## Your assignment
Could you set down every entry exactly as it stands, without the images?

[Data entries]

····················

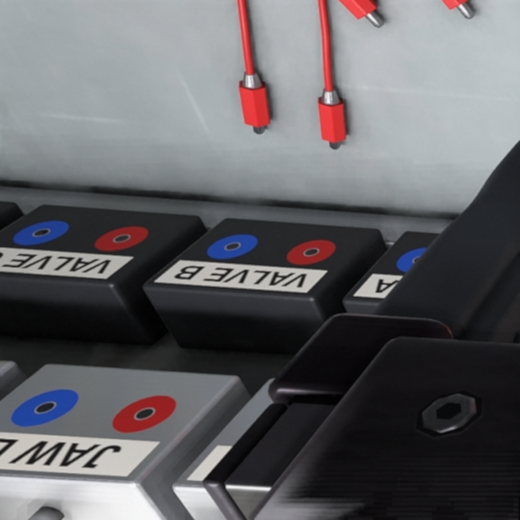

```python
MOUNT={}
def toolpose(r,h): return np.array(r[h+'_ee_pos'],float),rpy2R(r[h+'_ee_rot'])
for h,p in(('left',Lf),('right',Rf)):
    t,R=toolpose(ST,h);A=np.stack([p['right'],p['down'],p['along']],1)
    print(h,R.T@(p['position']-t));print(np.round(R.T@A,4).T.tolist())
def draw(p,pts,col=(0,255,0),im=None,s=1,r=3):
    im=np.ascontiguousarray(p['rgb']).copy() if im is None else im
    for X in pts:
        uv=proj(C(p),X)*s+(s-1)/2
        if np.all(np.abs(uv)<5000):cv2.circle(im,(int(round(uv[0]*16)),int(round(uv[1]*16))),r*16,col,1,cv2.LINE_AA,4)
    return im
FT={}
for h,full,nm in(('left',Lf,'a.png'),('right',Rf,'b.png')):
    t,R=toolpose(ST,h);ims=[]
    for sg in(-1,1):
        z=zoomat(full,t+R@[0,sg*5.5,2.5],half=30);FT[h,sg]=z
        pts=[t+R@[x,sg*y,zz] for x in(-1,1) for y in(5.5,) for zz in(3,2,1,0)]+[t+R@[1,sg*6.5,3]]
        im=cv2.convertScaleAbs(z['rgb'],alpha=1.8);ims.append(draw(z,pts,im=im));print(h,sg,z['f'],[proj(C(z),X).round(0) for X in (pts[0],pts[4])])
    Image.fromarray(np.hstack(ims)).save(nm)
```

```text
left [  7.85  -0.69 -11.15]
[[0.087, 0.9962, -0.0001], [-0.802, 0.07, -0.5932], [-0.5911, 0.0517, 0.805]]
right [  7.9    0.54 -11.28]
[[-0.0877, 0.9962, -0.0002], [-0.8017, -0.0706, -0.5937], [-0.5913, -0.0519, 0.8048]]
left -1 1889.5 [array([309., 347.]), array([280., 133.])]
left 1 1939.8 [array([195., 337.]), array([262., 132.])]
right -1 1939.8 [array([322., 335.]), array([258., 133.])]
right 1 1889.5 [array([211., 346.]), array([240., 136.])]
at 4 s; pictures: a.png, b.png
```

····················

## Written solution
```python
MOUNT={}
def toolpose(r,h): return np.array(r[h+'_ee_pos'],float),rpy2R(r[h+'_ee_rot'])
for h,p in(('left',Lf),('right',Rf)):
    t,R=toolpose(ST,h);A=np.stack([p['right'],p['down'],p['along']],1)
    print(h,R.T@(p['position']-t));print(np.round(R.T@A,4).T.tolist())
def draw(p,pts,col=(0,255,0),im=None,s=1,r=3):
    im=np.ascontiguousarray(p['rgb']).copy() if im is None else im
    for X in pts:
        uv=proj(C(p),X)*s+(s-1)/2
        if np.all(np.abs(uv)<5000):cv2.circle(im,(int(round(uv[0]*16)),int(round(uv[1]*16))),r*16,col,1,cv2.LINE_AA,4)
    return im
FT={}
for h,full,nm in(('left',Lf,'a.png'),('right',Rf,'b.png')):
    t,R=toolpose(ST,h);ims=[]
    for sg in(-1,1):
        z=zoomat(full,t+R@[0,sg*5.5,2.5],half=30);FT[h,sg]=z
        pts=[t+R@[x,sg*y,zz] for x in(-1,1) for y in(5.5,) for zz in(3,2,1,0)]+[t+R@[1,sg*6.5,3]]
        im=cv2.convertScaleAbs(z['rgb'],alpha=1.8);ims.append(draw(z,pts,im=im));print(h,sg,z['f'],[proj(C(z),X).round(0) for X in (pts[0],pts[4])])
    Image.fromarray(np.hstack(ims)).save(nm)
```

```text
left [  7.85  -0.69 -11.15]
[[0.087, 0.9962, -0.0001], [-0.802, 0.07, -0.5932], [-0.5911, 0.0517, 0.805]]
right [  7.9    0.54 -11.28]
[[-0.0877, 0.9962, -0.0002], [-0.8017, -0.0706, -0.5937], [-0.5913, -0.0519, 0.8048]]
left -1 1889.5 [array([309., 347.]), array([280., 133.])]
left 1 1939.8 [array([195., 337.]), array([262., 132.])]
right -1 1939.8 [array([322., 335.]), array([258., 133.])]
right 1 1889.5 [array([211., 346.]), array([240., 136.])]
at 4 s; pictures: a.png, b.png
```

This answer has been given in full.